ベトナムはほかの国と比べて価格優位性が高い。同社代表取締役社長の高橋良太氏によれば、日本でデータ入力を行う人材を採用する場合、1人当たり月に約18万円。それに加えて福利厚生費などがかかる。中国では11万~13万円。それがベトナムでは、3万~4万円で済むという。大幅なコスト削減と作業効率化が期待できるだろう。
気になる日本語入力の精度について高橋良太氏は、「ベトナムは親日国で、日本語検定資格を持っている人が多い。上級資格取得者の中には日本人よりも日本語に詳しい人がいることも。最終的には日本人従業員による品質確認も行っているため、顧客企業からも満足いただけている」と話す。
同社は今後も日本語に堪能なベトナム人を安定的に採用するために、ベトナム国内の6大学と提携し、日本語学科の卒業生を受け入れる態勢を整えているという。また、大学で日本語を学んだ文系学生の就職先は、現状、ホテルやレストランなどに限られるため、日本語のスキルをそのまま生かせるBPOの職場は、学生にとっても魅力的なのだそうだ。
優秀な日本語人材を定着させる職場作りが肝
高橋氏は、今後、日系の顧客企業からの委託案件が増加することを見据えて、ベトナム拠点の拡大を図ろうとしている。現在の80人態勢から、近い将来には今の2~3倍の規模にしたいそうだ。

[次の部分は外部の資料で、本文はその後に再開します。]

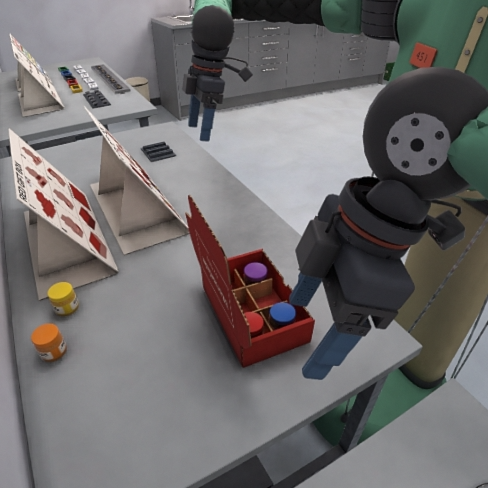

規模拡大を実現させるための肝となるのが、優秀な従業員の定着。いわゆるリテンションだ。アジアでは一般的に短い期間で転職を繰り返すジョブホッピングが盛んで、従業員を定着させることが日本よりも難しいと言われている。そのために同社ではいくつかの取り組みを行っている。
たとえば、同社には女性の従業員が多いのだが、ベトナムで年に2回ある「女性の日」(3月8日の国際婦人デーと10月20日の同国初の婦人組合が設立された日)には、会社から女性従業員に花束がプレゼントされる。また、日本人女性従業員による日本風メイク教室なども開かれるという。
こうしたユニークな施策だけでなく、制度面でも従業員を支援している。たとえば、男女間で給与差が生まれないようチームのリーダーに積極的に女性を抜擢する。また、取得している日本語検定の級数に応じて給与水準を変え、従業員の日本語学習へのモチベーションを高めているという。
日本語のスキルレベルと安価な人件費。そのバランスが日系企業のBPOにおいては重要である。そのことを踏まえると、ベトナムはアジアの周辺国と比較して有望ではないだろうか。サウザンドクレインのオフィスには、多くの日系企業の担当者が現地視察に訪れているという。